While not a chocolate manufacturer, Jean Neuhaus and his family contributed significant developments for chocolatiers.
1857 saw the ambitious Swiss, Jean Neuhaus, leave his native city of Nechatel and set himself up in Brussels Belgian. With his brother-in-law, a pharmacist, he opened his “first pharmaceutical confectioners” at 25-27 Galerie de la Reine, Europe’s first covered shopping gallery.
Jean Neuhaus and brother-in-law made cough sweets, liquorice for stomach complaints and a bitter belgian chocolate bar.
Meanwhile, Jean’s son Frederic, learned the art of confectionery and joined his father’s blossoming “confectioners” which was fast becoming famous across the city. Both devoted themselves to producing caramels, jellied fruits and vanilla chocolate.
The pharmaceutical products gradually disappeared and the old pharmacy became the finest confectionery in Brussels. In 1895, the name of the business was changed to “Confiserie et Chocolaterie NEUHAUS-PERRIN”.
The chocolate store grew within the family hands and in 1912, Jean Neuhaus, the grandson of the founder, created the first bite-sized filled chocolate and named it praline.

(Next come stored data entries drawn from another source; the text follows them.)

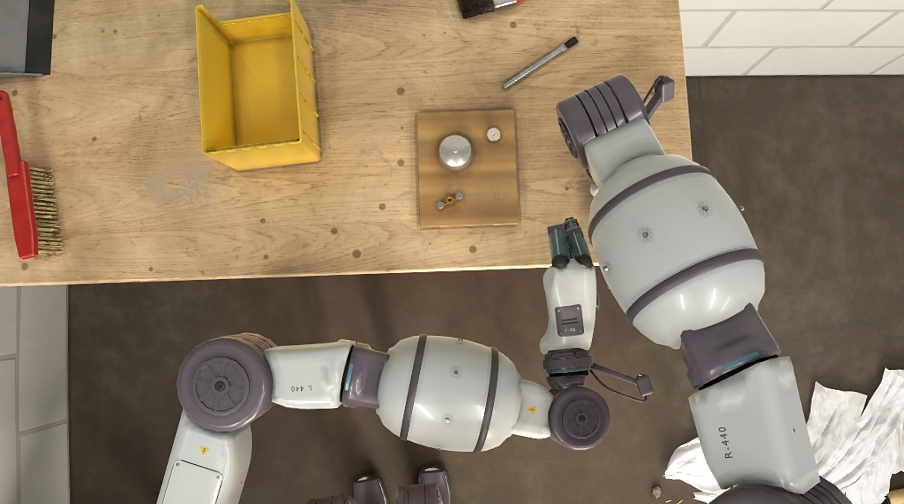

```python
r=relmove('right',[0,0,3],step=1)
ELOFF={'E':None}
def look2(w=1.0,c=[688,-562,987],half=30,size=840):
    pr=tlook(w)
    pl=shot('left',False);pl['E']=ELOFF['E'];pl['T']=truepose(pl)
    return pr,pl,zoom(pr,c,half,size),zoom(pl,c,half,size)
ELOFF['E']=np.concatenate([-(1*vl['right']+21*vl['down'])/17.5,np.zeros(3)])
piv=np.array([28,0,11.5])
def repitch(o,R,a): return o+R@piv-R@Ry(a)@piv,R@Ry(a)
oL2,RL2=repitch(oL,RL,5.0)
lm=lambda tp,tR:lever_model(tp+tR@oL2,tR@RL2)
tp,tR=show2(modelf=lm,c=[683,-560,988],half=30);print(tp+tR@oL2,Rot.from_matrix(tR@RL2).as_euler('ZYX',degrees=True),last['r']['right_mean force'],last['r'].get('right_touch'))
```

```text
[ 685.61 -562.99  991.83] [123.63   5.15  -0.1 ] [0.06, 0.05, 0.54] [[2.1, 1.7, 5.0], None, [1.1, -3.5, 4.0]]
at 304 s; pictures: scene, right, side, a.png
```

The Belgian Praline is born. This new technique created a revolution in the chocolate making business.
His wife, a few years later invented the ballotin, the iconic luxury box used to package fine chocolates. The precious handmade pralines could now nestle alongside one another in covered layers. The practical gold and green packaging with its embossed letter “N” has barely changed to the present day.
To Jean Neuhaus’s credit, his confectionery became of such note that a royal visit was made at the end of the war in 1918 by the young Prince Leopold and the Prince of Wales. They had apparently stopped in to try a new praline that was the rave of the day.
Since 1991, the Neuhaus Company has been the market leader in the luxury praline sector in Belgian and Luxembourg. It has an international network of nearly 2,000 sales outlets and more than 2400 tons of Neuhaus products are sold annually in 50 countries.
In 2000 His Majesty King Albert II, after the Royal Festival, bestowed upon Neuhaus the title of Accredited Supplier to the Belgian Crown.